1. La réduction des soutiens internes à l’agriculture
La réduction prévue des soutiens internes à l’agriculture est d’autant plus grande que ces soutiens sont importants. Pour cela, les pays ou ensembles de pays seront classés en trois catégories : la première, qui n’inclut que l’UE, devrait réduire ses aides de manière plus forte que la seconde, qui inclut les Etats-Unis et le Japon. Cette catégorie, à son tour, fera plus que la troisième qui comprend l’ensemble des autres pays. Il s’agit donc d’un système qui demande plus d’efforts à l’UE qu’aux Etats-Unis en matière de réduction des soutiens internes. Conséquence : les USA devront moins démanteler leurs soutiens du Farm Bill (aides contracycliques et marketing loans) que ne l’a fait l’Europe en réformant sa Pac en 2003. En revanche, une règle a été instituée qui aura pour effet de rendre plus difficile pour les Etats-Unis le reclassement de ses paiements contracycliques dans la « boîte bleue « (mesures tolérées bien que liées à la production).
2. La suppression des subventions à l’exportation (la date)
La fixation d’une date limite pour la suppression des subventions à l’exportation a été le point qui a failli faire capoter la rencontre. L’Europe a finalement accepté la date de 2013 avec une réduction « substantielle « qui commencerait en 2010. En contrepartie, les autres pays acceptent des disciplines – peu précises – pour éviter que l’aide alimentaire, les crédits à l’export ou les sociétés commerciales monopolistiques (Australie, Canada, Nouvelle Zélande) ne perturbent le libre jeu de la concurrence.
3. L’accès aux marchés (réduction des droits de douane)
Le principe de quatre catégories de baisse a été retenu. Les négociations ultérieures vont servir à rapprocher les positions sur l’ampleur des diminutions décidées. L’existence de produits sensibles est reconnue : il s’agit de produits d’un pays pour lesquels la baisse des tarifs sera plus faible mais pour laquelle les contingents tarifaires, en revanche, seront plus élevés. Mais la proportion de ces produits sensibles n’est pas décidée. Pour les pays en développement, c’est l’existence de produits spéciaux qui est reconnue : chacun pourra définir des produits pour lesquels la sécurité alimentaire, le développement rural ou le revenu des paysans implique le maintien d’une protection.
Une clause de sauvegarde pourra également être appliquée.

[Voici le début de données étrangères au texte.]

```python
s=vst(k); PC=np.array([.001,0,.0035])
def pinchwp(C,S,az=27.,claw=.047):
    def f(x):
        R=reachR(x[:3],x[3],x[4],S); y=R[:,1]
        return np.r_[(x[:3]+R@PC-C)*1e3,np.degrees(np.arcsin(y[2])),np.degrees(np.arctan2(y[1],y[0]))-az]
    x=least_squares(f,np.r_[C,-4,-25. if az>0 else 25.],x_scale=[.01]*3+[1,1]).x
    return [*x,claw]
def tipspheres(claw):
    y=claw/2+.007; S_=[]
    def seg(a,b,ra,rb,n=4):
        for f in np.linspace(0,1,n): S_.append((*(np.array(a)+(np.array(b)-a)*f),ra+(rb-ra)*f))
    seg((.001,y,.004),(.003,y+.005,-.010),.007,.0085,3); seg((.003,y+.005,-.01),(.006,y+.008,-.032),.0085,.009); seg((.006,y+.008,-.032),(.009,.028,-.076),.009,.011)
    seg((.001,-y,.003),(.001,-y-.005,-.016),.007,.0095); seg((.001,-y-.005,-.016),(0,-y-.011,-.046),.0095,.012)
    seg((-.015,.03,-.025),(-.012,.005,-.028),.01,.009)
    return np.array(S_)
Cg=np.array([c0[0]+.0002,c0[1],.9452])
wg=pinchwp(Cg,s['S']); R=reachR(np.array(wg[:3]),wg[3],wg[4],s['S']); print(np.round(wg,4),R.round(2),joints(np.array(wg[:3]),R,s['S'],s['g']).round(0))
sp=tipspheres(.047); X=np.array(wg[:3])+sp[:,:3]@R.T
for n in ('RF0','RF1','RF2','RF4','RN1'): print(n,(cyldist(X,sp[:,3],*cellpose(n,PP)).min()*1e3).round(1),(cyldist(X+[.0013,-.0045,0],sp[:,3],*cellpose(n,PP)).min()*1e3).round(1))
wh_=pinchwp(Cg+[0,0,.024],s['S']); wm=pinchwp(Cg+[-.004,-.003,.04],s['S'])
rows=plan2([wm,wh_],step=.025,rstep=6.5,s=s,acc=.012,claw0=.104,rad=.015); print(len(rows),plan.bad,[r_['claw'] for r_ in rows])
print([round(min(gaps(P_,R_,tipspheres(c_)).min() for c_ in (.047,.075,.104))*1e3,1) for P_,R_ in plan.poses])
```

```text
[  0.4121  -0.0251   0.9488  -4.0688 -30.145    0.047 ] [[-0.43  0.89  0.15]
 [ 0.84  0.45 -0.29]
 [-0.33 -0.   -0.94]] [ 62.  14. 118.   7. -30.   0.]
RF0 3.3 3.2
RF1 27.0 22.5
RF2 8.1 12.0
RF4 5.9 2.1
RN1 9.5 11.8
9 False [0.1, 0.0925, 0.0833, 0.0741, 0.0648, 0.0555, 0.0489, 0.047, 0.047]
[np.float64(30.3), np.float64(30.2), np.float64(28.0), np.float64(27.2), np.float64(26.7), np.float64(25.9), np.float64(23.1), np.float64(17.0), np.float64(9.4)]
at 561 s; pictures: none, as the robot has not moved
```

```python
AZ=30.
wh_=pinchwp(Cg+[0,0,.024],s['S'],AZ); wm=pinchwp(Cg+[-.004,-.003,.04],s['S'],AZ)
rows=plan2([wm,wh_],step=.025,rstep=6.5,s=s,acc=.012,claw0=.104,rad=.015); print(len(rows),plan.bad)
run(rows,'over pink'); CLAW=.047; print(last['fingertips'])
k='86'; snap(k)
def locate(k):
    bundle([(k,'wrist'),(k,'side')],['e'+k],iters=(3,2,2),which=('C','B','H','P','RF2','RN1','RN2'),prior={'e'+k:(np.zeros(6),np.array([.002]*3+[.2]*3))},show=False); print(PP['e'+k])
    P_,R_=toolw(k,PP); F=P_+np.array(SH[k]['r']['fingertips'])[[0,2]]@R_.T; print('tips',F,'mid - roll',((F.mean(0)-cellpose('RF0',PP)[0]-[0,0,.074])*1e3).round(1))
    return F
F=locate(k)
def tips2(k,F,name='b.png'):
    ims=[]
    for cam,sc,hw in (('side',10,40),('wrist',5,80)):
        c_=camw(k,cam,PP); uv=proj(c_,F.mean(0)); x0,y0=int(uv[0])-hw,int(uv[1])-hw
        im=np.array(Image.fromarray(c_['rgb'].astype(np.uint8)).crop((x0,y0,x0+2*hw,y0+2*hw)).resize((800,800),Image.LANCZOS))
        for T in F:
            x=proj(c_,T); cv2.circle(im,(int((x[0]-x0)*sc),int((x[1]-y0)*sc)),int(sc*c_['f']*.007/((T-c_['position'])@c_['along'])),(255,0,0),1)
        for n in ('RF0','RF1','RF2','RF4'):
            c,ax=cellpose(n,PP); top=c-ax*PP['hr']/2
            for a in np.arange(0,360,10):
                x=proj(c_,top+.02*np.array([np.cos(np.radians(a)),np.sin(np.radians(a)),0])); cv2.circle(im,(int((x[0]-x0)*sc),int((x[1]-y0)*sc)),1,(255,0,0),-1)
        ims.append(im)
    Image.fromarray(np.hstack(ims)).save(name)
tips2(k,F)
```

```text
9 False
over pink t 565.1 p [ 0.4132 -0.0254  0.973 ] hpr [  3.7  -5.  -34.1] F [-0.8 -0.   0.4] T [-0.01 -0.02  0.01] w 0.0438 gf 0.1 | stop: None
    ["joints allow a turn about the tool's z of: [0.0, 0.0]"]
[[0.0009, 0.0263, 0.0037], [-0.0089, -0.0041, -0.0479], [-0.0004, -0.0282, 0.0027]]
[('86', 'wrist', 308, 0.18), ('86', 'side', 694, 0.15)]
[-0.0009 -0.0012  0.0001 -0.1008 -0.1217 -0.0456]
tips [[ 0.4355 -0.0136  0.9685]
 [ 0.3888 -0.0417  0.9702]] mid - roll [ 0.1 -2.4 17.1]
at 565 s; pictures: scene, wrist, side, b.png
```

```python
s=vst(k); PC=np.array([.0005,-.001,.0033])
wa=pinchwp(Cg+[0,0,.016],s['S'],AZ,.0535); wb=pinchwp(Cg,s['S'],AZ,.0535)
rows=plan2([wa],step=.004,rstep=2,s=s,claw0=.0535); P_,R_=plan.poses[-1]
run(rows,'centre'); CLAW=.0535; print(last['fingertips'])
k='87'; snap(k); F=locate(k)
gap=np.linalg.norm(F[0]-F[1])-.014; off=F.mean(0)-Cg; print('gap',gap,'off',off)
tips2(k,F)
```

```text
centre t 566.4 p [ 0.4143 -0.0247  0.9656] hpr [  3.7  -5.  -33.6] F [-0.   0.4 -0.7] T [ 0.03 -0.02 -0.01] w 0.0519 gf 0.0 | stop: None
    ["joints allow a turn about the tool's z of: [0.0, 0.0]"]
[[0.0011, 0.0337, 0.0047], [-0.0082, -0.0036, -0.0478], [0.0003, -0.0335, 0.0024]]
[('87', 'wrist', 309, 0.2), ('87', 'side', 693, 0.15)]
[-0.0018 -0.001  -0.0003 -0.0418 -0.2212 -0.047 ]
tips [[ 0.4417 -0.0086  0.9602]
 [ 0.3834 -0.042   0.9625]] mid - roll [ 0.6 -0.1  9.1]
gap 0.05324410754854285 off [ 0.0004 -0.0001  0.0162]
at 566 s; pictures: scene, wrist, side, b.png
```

4. La prise en compte des producteurs de coton
Plusieurs mesures pour les pays producteurs de coton sont envisagées sans qu’elles les satisfassent complètement. Elles concernent surtout des pratiques que les Américains, premiers producteurs mondiaux, acceptent de réformer. Les subventions à l’exportation seront supprimées dès 2006. Les subventions internes, qui, dans le cas américain, sont les principales causes de la baisse des prix mondiaux, seront réduites « plus rapidement que ce qui est prévu pour les produits agricoles en général «. Les pays développés accepteront sans droit et sans quota le coton provenant des pays les moins avancés (PMA).
5. Les produits non agricoles et les services
Le principe d’une diminution des droits de douane, d’autant plus forte que ces droits sont élevés, est retenu. La fixation des coefficients, finalement non retenue, a fait l’objet de négociations jusqu’à la dernière minute. En ce qui concerne les services, le dispositif retenu recule par rapport aux engagements antérieurs, l’obligation de négocier une ouverture des marchés des services étant vidée de sa substance. Enfin, l’accord prévoit de « réexaminer toutes les dispositions relatives au traitement spécial et différencié en vue de les renforcer, et de les rendre plus précises, plus effectives et plus opérationnelles. « Il s’agit de redonner de la réalité aux préférences spécifiques accordées jusque là à certains pays et qui s’estompent de plus en plus.
6. Un paquet développement pour les pays les moins avancés
Pour les 49 pays les moins avancés (PMA) de la planète, plusieurs mesures sont envisagées pour leur permettre de profiter de la libéralisation du commerce. Le principal dispositif est la règle du « droit zéro, quota zéro) qui leur permettrait d’exporter leurs produits vers les pays développés sans droit de douane et sans quota. Mais les pays d’accueil pourront limiter à 97% de leurs importations cet accès privilégié. Une formule qui permettrait aux Etats-Unis de se protéger du textile du Bengla Desh et au Japon de limiter les importations de riz.